With the unexpected earthly departures of Prince, Muhammad Ali, David Bowie and others who spoke up and inspired the world with their craft, it’s easy to feel like Gen Z is in short supply of living legends. Although it’s too soon to tell, BJ has confidence that today’s crop of creators will rise to the occasion when it’s all said and done. Maybe he’ll be one of them. “We don’t know til it’s over,” he says. “That’s why you gotta bust your a** everyday. You’ll either be read about or you’ll be doing the reading.”
BJ’s own legacy is still being written every day, with every earnest note and every moment spent as one of this generation’s R&B/soul torchbearers, and he’s proud of the wet ink on the page.
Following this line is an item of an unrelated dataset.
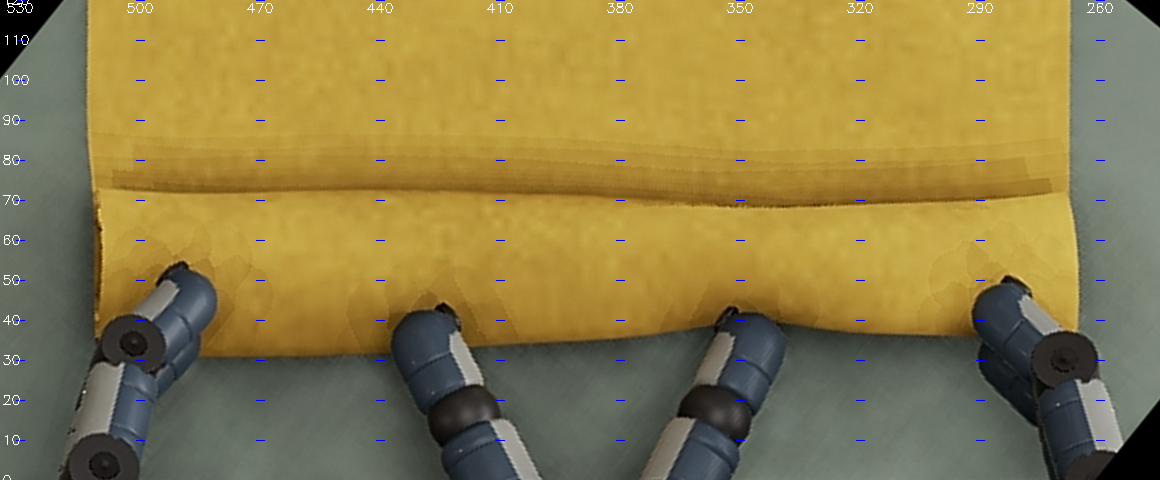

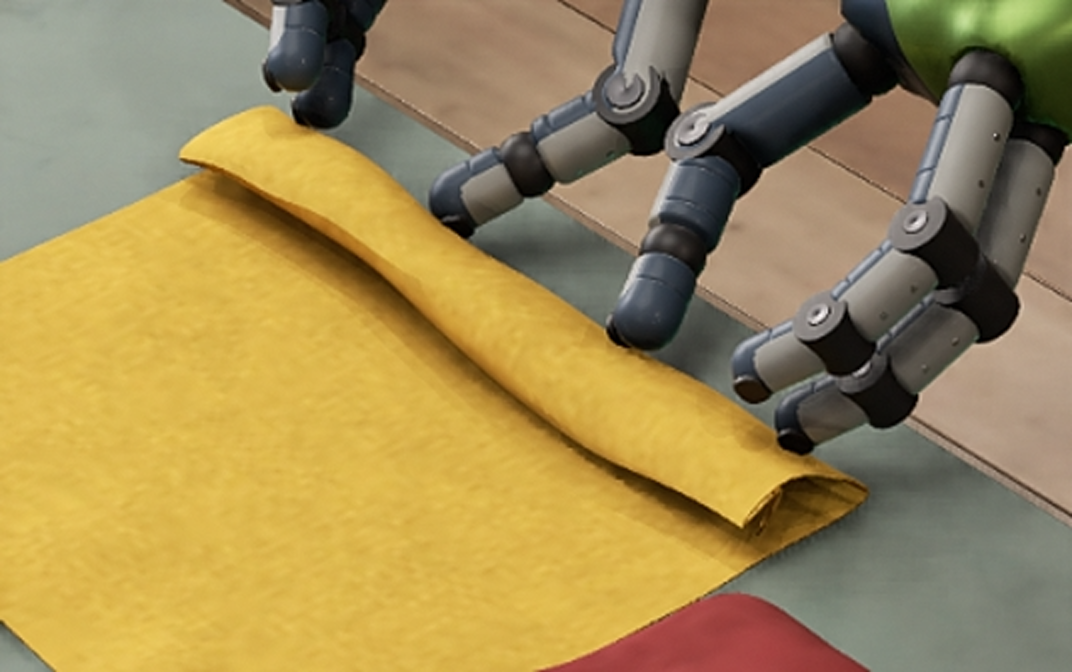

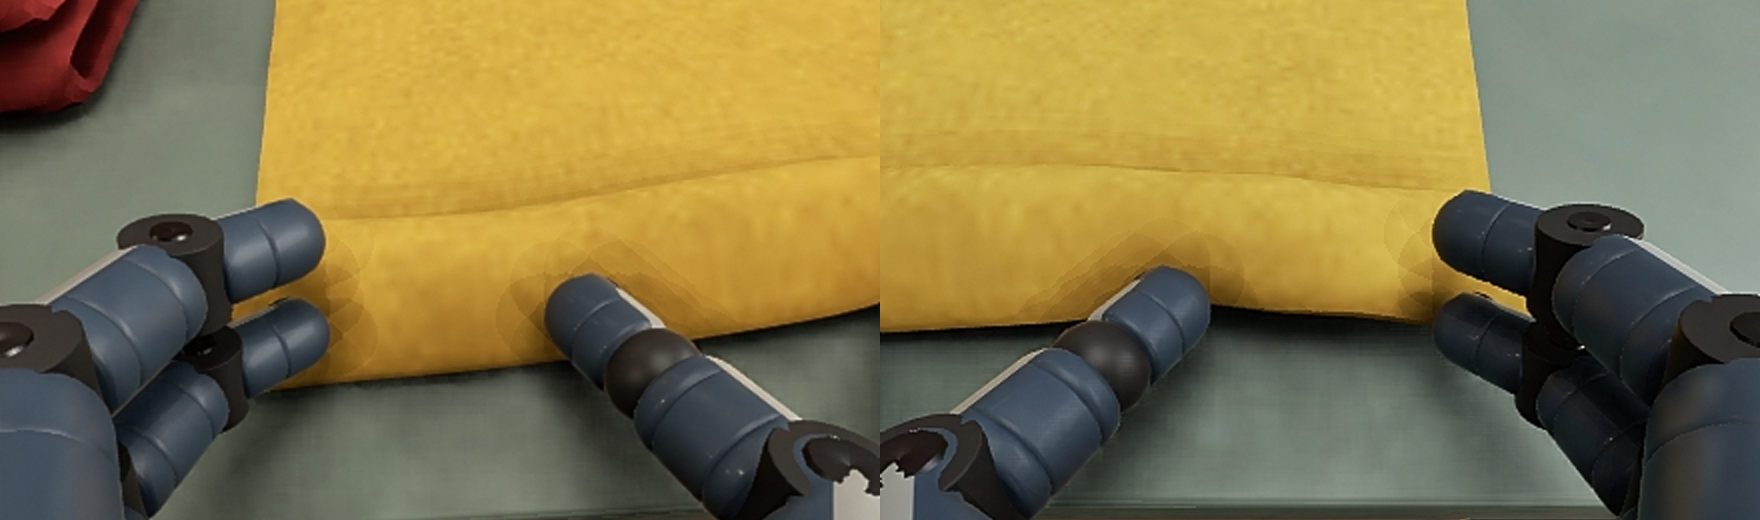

The applause he’s been privy to is deserved, and he’s confident in how he’s held up to the icons that paved the way before him. He knows what he stands for and is genuinely proud of the truthful stories he’s sharing. What makes BJ worthy of respect and rememberence is the fact that he tells his stories with such a celebration of the immeasurable wonder and magic of jet-black music—an undeniably resonant worldwide force since the advent of the drum—and is a part of a continuum that truly means something.
“I feel like every day, I really do strive to be better, and the people around me know that,” he says. “Make sure those dudes play [Louis Armstrong’s] ‘What A Wonderful World’ when they release the doves, when they take me back to my ‘hood. Don’t play ‘Notorious Thugs’ until after ‘What A Wonderful World.’ Give me that classy Mafioso moment, and then turn it up. But give me that classy ending. Give me that. I deserve it. I deserve that.”